An die Welt der Mode war die junge Frau zuvor noch nie angestreift, und es war ihr auch nicht in den Sinn gekommen. Selbst wenn man es etwa ihrer von Dior übernommenen Arbeit „Portraits 01“, die nur 40 mal 40 Zentimeter groß ist, nicht gleich ansehen mag: Wichtige Inspiration für Mariani sind neben der Kunstrichtung des abstrakten Expressionismus auch Positionen der Street Art: „Anfangs habe ich selbst mit Kunst im öffentlichen Raum experimentiert und später meine Malweise auf die Leinwand übertragen. Natürlich ist Public Art häufig mit einer politischen Message aufgeladen. Es gibt aber auch einen poetischen Part, der mir persönlich sehr wichtig ist“, hält Mariani gegenüber dem „Schaufenster“ fest.

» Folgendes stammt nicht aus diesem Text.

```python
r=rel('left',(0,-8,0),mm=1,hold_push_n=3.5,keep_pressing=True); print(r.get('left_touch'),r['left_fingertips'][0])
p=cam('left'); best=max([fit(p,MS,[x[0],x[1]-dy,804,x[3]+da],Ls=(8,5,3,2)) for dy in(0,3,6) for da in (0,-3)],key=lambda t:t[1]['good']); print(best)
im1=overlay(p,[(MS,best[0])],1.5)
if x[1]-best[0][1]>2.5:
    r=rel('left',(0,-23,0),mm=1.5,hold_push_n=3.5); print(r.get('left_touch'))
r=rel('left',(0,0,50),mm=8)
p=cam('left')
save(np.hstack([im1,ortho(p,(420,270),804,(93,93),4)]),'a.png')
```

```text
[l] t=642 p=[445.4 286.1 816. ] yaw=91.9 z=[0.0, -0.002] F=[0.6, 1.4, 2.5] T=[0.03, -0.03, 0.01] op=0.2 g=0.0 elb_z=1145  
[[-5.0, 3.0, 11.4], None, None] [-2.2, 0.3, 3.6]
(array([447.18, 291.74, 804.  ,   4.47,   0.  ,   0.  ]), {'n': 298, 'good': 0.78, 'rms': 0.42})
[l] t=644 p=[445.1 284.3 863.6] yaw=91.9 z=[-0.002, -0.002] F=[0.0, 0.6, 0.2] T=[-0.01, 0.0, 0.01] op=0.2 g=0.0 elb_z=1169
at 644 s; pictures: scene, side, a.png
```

Handlich. Die 1994 lancierte Tasche wurde zu Ehren von Lady Diana umbenannt.
Handlich. Die 1994 lancierte Tasche wurde zu Ehren von Lady Diana umbenannt.(c) DR

Oberfläche mit Struktur. An der Zusammenarbeit mit dem Maison Dior – „immerhin nur 20 Minuten mit der Métro von meinem Studio entfernt; das erleichtert natürlich die Kommunikation“ – lobt Mariani den reibungslosen Ablauf und die Geschwindigkeit. Beeindruckt zeigt sie sich nach wie vor von der großen Expertise der Ateliers: „Der erste Prototyp meiner Tasche war im Juli des vergangenen Jahres fertig, und ich muss sagen: Er war von Anfang an perfekt. Am wichtigsten war mir, dass die Oberfläche nicht glatt sein sollte, sondern strukturiert, weil das meiner Technik des Farbauftrags in den ,Tableaux-texture‘ entspricht“, lobt Mariani das Fingerspitzen- und ästhetische Feingefühl der Kunsthandwerker.

(c) Ivan Vandel

Wenngleich sie, ungeachtet der Inspirationen aus der Street Art, mit ihrer Arbeit nicht unbedingt politische Messages verbreiten möchte, fühlt sich Betty Mariani doch den Statements von Maria Grazia Chiuri in deren Dior-Kollektionen verbunden. In ihrer Sommerkollektion schickte diese ja ein T-Shirt mit der Aufschrift „Why have there been no great women artists?“ über den Laufsteg. Mariani gibt sich zuversichtlich: „Die Frage ist berechtigt, wenn man in der Kunstgeschichte weiter zurückblickt. In meiner Generation wird es aber deutlich einfacher für Frauen, sich Zugang zum Kunstmarkt zu verschaffen und sichtbar zu werden. Ich habe wirklich den Eindruck, dass sich gerade etwas zum Positiven verändert.“

Auch für Betty Mariani selbst übrigens, die seit Beginn der Zusammenarbeit deutlich die Auswirkungen ihres gesteigerten Bekanntheitsgrades spürt und etwa schon von einigen Pariser Galerien kontaktiert wurde. Ein internationales Kunstprojekt könnte ebenfalls als direkte Folge der Kooperation bald Gestalt annehmen. Und Mariani dürfte nicht die letzte Künstlerin sein, der das Kunstengagement von Dior zugutekommt: Eine Fortsetzung des „Lady Dior Art“-Projekts ist geplant.

Tasche einer Lady

Liebe auf den ersten Blick. Als die Tasche 1994 herausgebracht wurde, trug sie noch keinen offiziellen Namen (das war damals ohnehin weniger üblich als heute). Inoffiziell nannte man die kleine Handtasche „Chouchou“, also Liebling. Und zu einem Taschenliebling wurde das kleine Modell auch wirklich, als Bernadette Chirac es der Prinzessin von Wales bei einem Paris-Besuch als Präsent überreichte. Lady Diana verliebte sich in die Tasche, die ihr zu Ehren 1995 in „Lady Dior“ umbenannt wurde und weiterhin einer der Bestseller des Hauses ist.